Esse instrumento revela um direito subjetivo do proprietário do veículo ao mesmo tempo em que estabelece uma obrigação ao condutor infrator em assumir as consequências pela infração que praticou.
Se destina, portanto, a individualizar a aplicação da penalidade através da busca pela verdade real sobre os fatos ocorridos.
Entretanto, em que pese ser um direito do proprietário ao mesmo tempo em que se converte em uma obrigação ao condutor, não há na legislação de trânsito qualquer sanção direcionada ao condutor que se negue em fornecer seus dados ou recuse assinar o formulário de indicação, reconhecendo a prática da infração.
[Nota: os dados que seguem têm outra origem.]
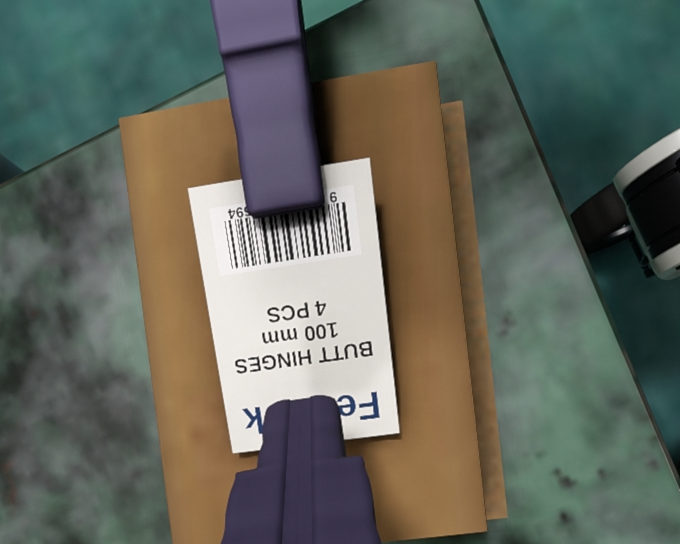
Isso deixa o proprietário do veículo em uma condição de vulnerabilidade em relação ao condutor, à mercê de sua vontade, já que administrativamente não há como obrigá-lo a se apresentar.
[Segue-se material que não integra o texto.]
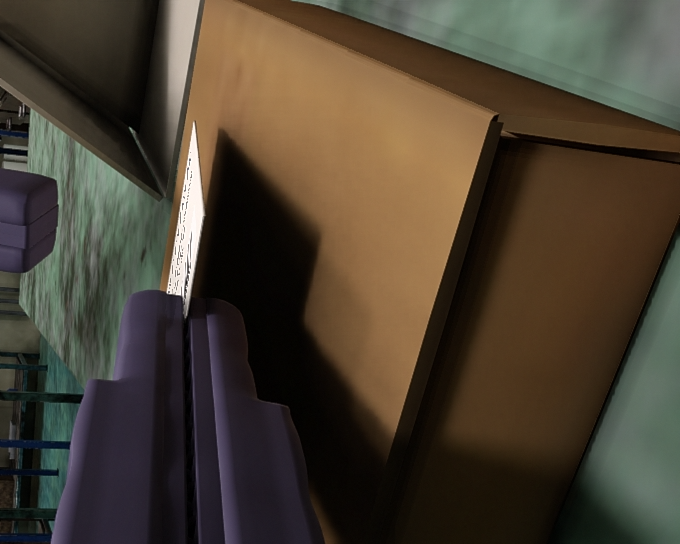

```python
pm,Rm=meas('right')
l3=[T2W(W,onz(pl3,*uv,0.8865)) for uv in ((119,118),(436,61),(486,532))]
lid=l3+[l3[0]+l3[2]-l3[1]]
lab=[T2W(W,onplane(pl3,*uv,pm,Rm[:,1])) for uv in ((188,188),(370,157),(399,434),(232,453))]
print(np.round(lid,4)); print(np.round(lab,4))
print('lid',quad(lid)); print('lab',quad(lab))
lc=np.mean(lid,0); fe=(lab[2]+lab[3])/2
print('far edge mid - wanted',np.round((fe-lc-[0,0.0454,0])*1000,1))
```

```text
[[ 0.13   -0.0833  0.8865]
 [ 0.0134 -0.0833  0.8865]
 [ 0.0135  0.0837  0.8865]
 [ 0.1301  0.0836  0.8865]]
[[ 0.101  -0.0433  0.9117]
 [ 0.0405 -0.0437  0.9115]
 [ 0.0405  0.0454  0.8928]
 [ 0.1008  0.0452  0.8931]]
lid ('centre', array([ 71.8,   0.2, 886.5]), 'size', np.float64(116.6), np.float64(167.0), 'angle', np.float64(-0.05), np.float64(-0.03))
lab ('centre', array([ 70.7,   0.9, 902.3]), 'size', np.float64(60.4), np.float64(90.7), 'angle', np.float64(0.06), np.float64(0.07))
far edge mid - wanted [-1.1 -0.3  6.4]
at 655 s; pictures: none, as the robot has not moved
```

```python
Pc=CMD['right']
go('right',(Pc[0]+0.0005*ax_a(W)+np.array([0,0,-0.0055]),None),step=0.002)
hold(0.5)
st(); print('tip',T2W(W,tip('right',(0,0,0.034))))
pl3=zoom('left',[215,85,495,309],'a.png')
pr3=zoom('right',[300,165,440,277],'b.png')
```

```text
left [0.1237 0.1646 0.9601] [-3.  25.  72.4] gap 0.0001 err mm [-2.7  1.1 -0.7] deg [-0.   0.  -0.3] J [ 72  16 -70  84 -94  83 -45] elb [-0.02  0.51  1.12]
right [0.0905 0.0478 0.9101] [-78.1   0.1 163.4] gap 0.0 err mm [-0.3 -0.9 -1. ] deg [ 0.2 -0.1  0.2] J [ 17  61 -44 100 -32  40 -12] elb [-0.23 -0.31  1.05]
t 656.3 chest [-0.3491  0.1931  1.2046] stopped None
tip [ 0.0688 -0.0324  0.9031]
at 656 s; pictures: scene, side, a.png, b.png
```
As últimas alterações ocorridas no Código de Trânsito Brasileiro tentaram amenizar essa situação, ao estabelecer a possibilidade do proprietário de eleger o condutor principal do veículo:
Art. 257 […]
§ 10. O proprietário poderá indicar ao órgão executivo de trânsito o principal condutor do veículo, o qual, após aceitar a indicação, terá seu nome inscrito em campo próprio do cadastro do veículo no Renavam.
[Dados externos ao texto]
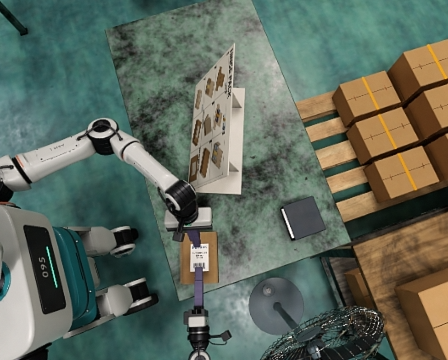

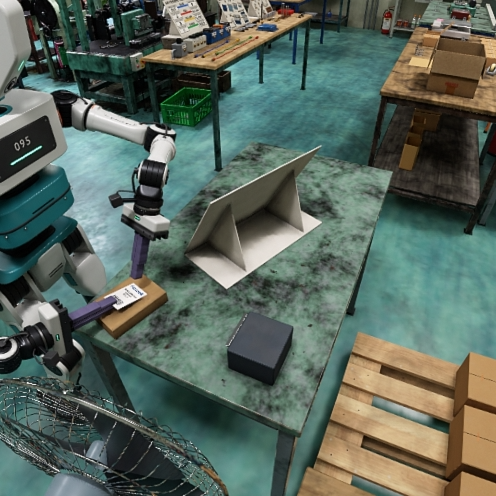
§ 11. O principal condutor será excluído do Renavam:
I – quando houver transferência de propriedade do veículo;
II – mediante requerimento próprio ou do proprietário do veículo;
III – a partir da indicação de outro principal condutor.
Assim, tendo aceitado a condição de condutor principal do veículo, assumirá a responsabilidade pelas infrações cometidas, salvo se indicar outro condutor secundário que tenha cometido a infração.
Entretanto, a titularidade de condutor principal ainda depende de aceitação, ou seja, na prática dificilmente essa condição ocorrerá, salvo quando houver uma relação de emprego ou outra situação que o obrigue.
Mas existe uma exceção na qual a Lei autoriza não só a apresentação do condutor mesmo sem a sua assinatura, como também dispensa o proprietário de anexar a cópia do documento de habilitação do infrator, desde que sejam preenchidos alguns requisitos formais.
Essa exceção à regra está prevista no artigo 5º, parágrafo primeiro, da Resolução 619. Veja o que diz o texto do artigo:
Art. 5º Sendo a infração de responsabilidade do condutor, e este não for identificado no ato do cometimento da infração, a Notificação da Autuação deverá ser acompanhada do Formulário de Identificação do Condutor Infrator, que deverá conter, no mínimo:
[…]
§ 1º Na impossibilidade da coleta da assinatura do condutor infrator, além dos documentos previstos nos incisos deste artigo, deverá ser anexado ao Formulário de Identificação do Condutor Infrator:
I – omissis;
II – cópia de documento onde conste cláusula de responsabilidade por infrações cometidas pelo condutor e comprove a posse do veículo no momento do cometimento da infração, para veículos registrados em nome das demais pessoas jurídicas.
§ 8º O documento referido no inciso II do § 1º deverá conter, no mínimo, identificação do veículo, do proprietário e do condutor, cláusula de responsabilidade pelas infrações e período em que o veículo esteve na posse do condutor apresentado, podendo esta última informação constar de documento em separado assinado pelo condutor.
As cláusulas de responsabilidade são baseadas na autonomia da vontade ou na liberdade de contratar, ou seja, os contratantes podem escolher celebrar ou não o contrato, eleger as características daquilo que será contratado e definir todos os contornos desse contrato, inclusive as garantias que cada uma das partes.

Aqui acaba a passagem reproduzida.